COPT said the deal provides equity to fund projects in its development pipeline and alleviates the need to raise additional equity capital this year. For Blackstone, the deals increase its investment in the data center space that has been highlighted by its $10B acquisition of data center REIT QTS Realty Trust in 2021. 

"Given the current volatility and uncertain state of the capital markets, the company decided to close on this joint venture ...  Our low-risk development projects are the pillar of our external growth strategy and having the capital to execute that pipeline is essential to our future growth," a COPT spokesperson said in a statement to Bisnow. "The venture was executed at very strong valuations from our JV partner and executing this deal was the prudent move to take any capital risk off the table."

While COPT has traditionally focused on office properties, it has amassed a large portfolio of data center properties in the Baltimore area and Northern Virginia. The company's website says it owns 6M SF of data centers that total 650 megawatts of power capacity. It landed a 122K SF lease with Amazon Web Services at 550 National Business Parkway near Baltimore Washington International Airport, according to a third quarter CBRE market report.

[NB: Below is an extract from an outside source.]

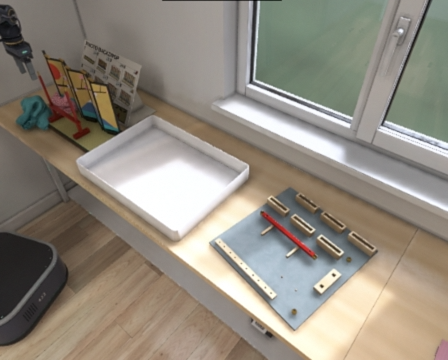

"Since our strategy, business model and tenant base is grounded in supporting priority missions of the U.S. government, it is relatively resilient to downturns in the macro-economic environment. Despite that resiliency, our common stock continues to trade at a discount to net asset value," the COPT spokesperson added. "Given this dynamic, joint venturing a portion of our data center shell portfolio at these valuations generates the equity capital required, at a very low cost, to fund our development pipeline." 

COPT has also emerged as a major office space provider in the Baltimore metro area. The firm owns various properties, including 250 West Pratt St., one of the most prominent buildings on the Baltimore skyline.  

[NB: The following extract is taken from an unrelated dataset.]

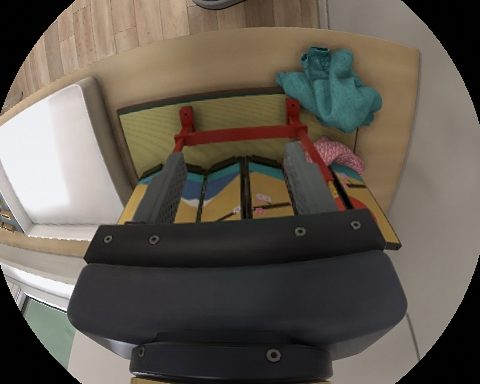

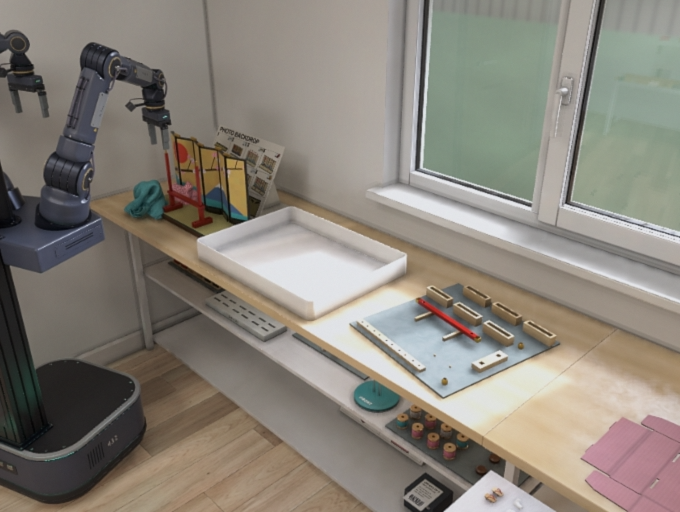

Additionally, COPT has established a niche as a provider of office space in Columbia tailored to cybersecurity firms. 

Cybersecurity firms have gravitated toward COPT properties, like Columbia Gateway, primarily because of proximity to the National Security Agency headquarters and U.S. Cyber Command at Fort Meade.    

“We’re well positioned to capture the niche we’ve built out,” Krysta Herring, vice president of leasing and asset management at COPT, told Bisnow in December. 

COPT also recently reported it recorded the firm's highest annual vacancy leasing level in 12 years. More than half of those deals, the firm said, were made at office properties near Fort Meade.

The company leased 801K SF of office space last year. The weighted average lease term of those agreements topped seven years. Deals in the Baltimore Washington corridor near Fort Meade, according to the company, accounted for 54% of those leases. COPT said it leased 192K SF around “various defense locations” in Maryland and Virginia.

UPDATE, JAN. 13, 9:30 A.M. ET: This story has been updated with additional comments from COPT.